To enable appellee to comply with the conditions of his bond it was his duty to see that, at the time appellant’s note became due, the amount of incumbrance on the premises did not exceed a sum which, together with the notes which had before that time become due and payable, would amount to the sum of $2,500, with interest thereon from the date of the agreement; and, by paying the amount of the interest accrued at the date of the agreement, the amount remaining unpaid would be the exact amount of incumbrance the premises were to be subject to at that time by the terms of the agreement; and the payment of the amount of such accrued interest by appellee, at any time before appellant became entitled to a deed by the payment of his note, would have placed appellee in a condition to have fully performed his part of the agreement, by making to appellant a warranty deed to the premises sufficient to convey the legal title.

The main difficulty encountered in the determination of the rights of the parties arises by reason of the failure of the parties to the transaction to definitely express the terms of their agreement; but we think that it sufficiently appears that it was the duty of appellant, as between him and appellee, to have paid the indebtedness to the Mason estate, which became due before his note *76to appellee became due; and that, a sale of said premises having been made under the power in the deed of trust on account of the non-payment of such -matured indebtedness, appellant must bear the loss consequent upon such sale; and the fact that, by reason of such sale, a deed from appellee would not convey the title to said premises is no defense to this action.

Counsel for appellant call our attention to the fact that this is a legal action, without an equitable phase or issue raised by the pleadings. We do not see how this fact aids appellant. The complaint states a cause of action upon a promissory note. The answer sets up a failure of consideration for the note by reason of the failure and inability of the plaintiff to convey certain premises to defendant by a good and sufficient warranty deed. The plaintiff replies that his failure and inability to make such conveyance was caused by reason of the failure of defendant to make certain payments which it was his duty to make.

The questions raised by these pleadings are: What was the agreement of the parties in relation to the matter in controversy, and what duties were imposed upon the parties by the agreement in relation to said matter? These questions can be determined without calling to aid any principles of equity jurisdiction or practice. If appellant had- performed his duty in the payment of the indebtedness to the Mason estate as it became due, and had demanded a deed of appellee when the $900 note became due, appellee would have been compelled to pay of said indebtedness the amount of interest that had accrued at the time the agreement was made to enable him to comply with his agreement. The general rule in relation to the performance of contracts is that the performance must be such as is required by the spirit and meaning of the contract and the intention of the parties' as expressed therein. The tender of performance by appellee comes within the rule.

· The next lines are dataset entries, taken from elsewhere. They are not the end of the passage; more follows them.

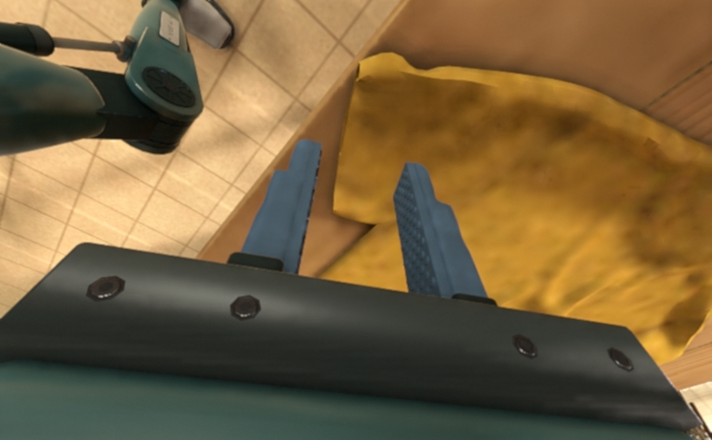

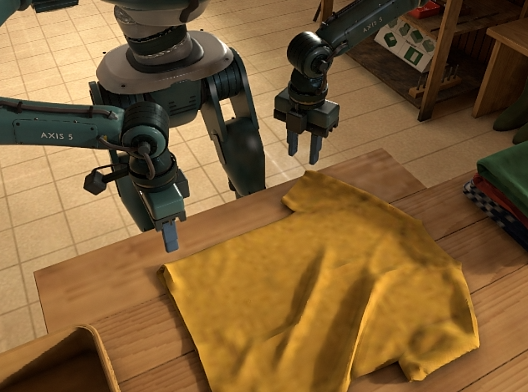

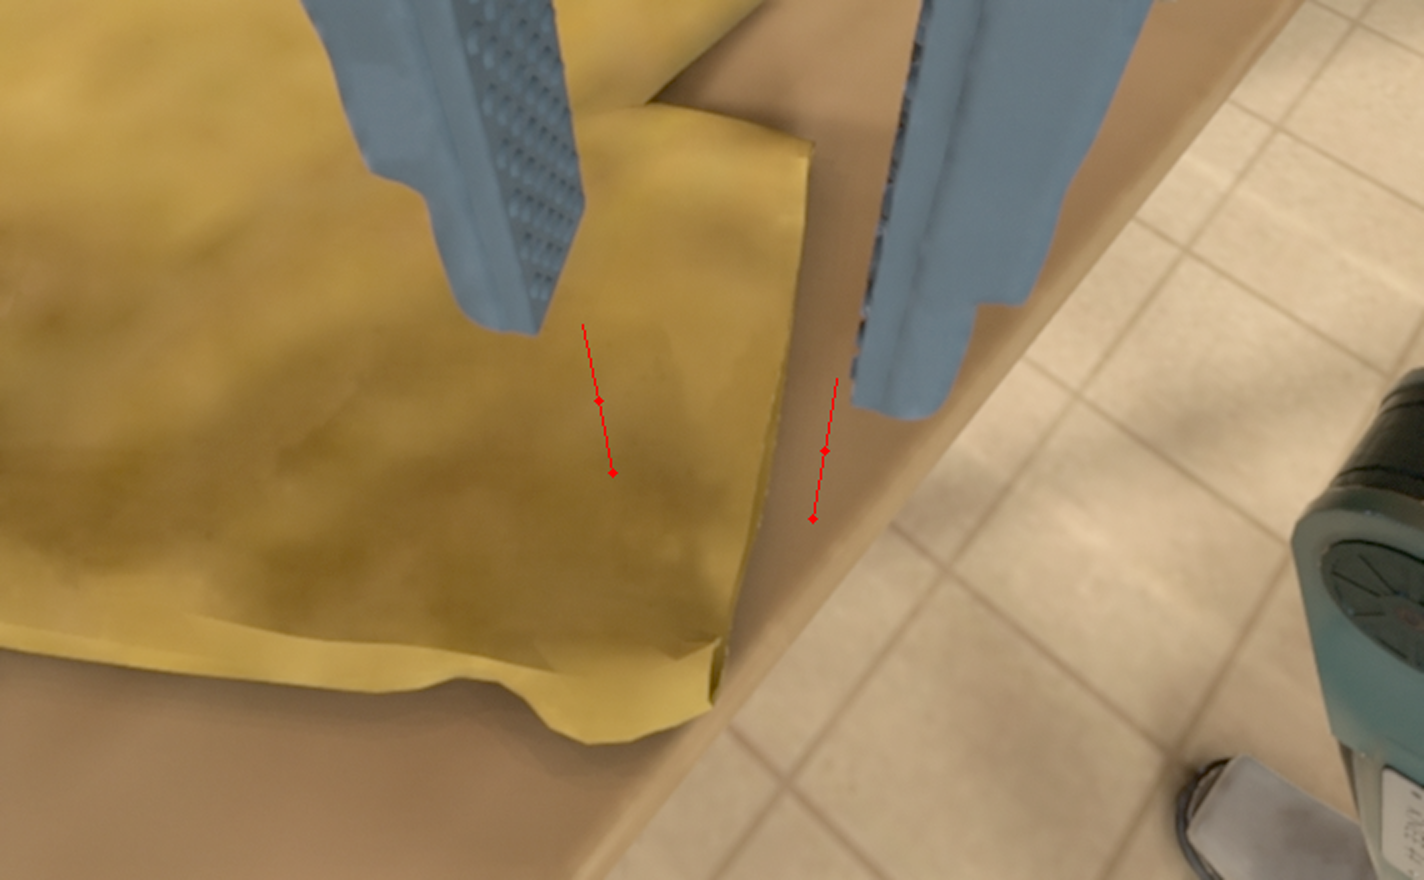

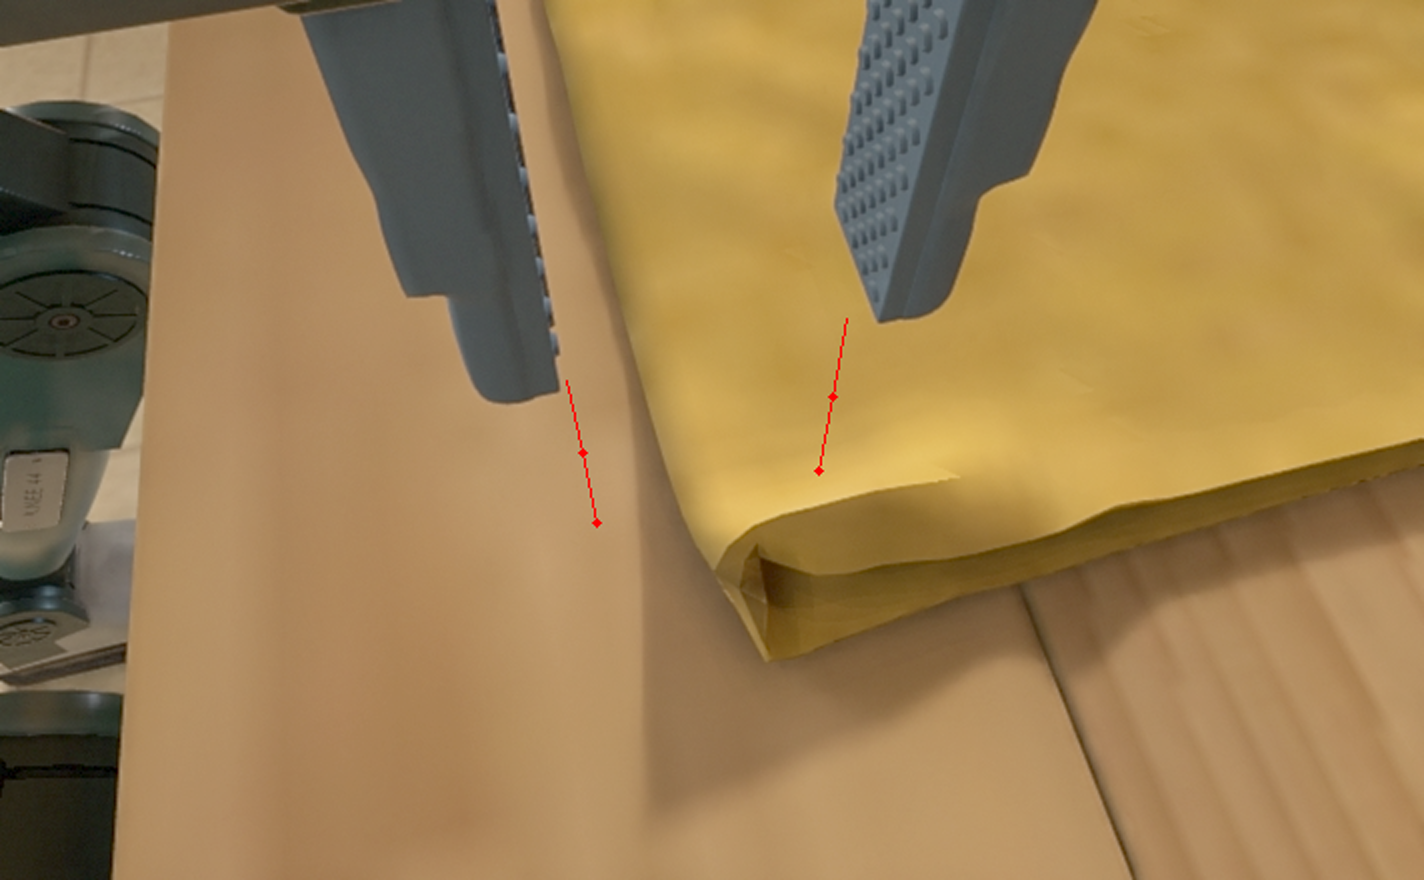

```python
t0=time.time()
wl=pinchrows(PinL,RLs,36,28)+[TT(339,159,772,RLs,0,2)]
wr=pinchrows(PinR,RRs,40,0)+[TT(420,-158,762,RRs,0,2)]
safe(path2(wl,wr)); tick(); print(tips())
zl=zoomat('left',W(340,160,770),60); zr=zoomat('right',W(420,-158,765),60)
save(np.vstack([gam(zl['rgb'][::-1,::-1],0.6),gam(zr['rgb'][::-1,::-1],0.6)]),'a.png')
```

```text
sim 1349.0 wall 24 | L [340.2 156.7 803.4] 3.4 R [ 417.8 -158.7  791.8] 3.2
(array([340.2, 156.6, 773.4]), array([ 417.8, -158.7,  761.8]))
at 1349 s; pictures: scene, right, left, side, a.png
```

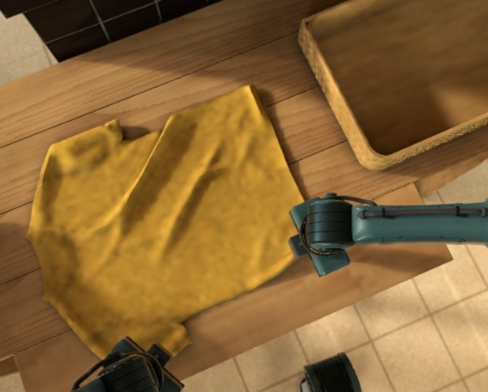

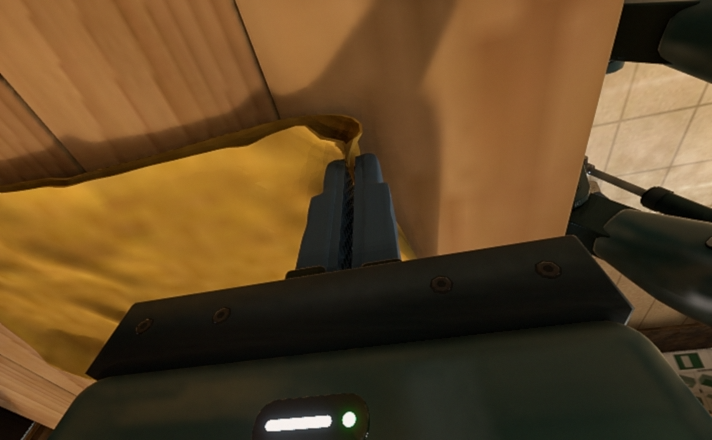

*77Upon the trial the court allowed, as a payment made on the $900 note at the time the first note to the Mason estate became due, something more than the amount of interest which had accrued on the indebtedness at the time the agreement was made. If the court erred in so doing, it is error without prejudice to appellant.

The judgment should be afimned.

Stallcup, C., concurring specially. De France, C., dissenting.

Per Curiam.

For the reasons stated in the foregoing opinion of Commissioner Rising, the judgment of the court below is affirmed.

Affirmed.

Mr. Justice Elliott, having tried this case below, did not participate in this decision.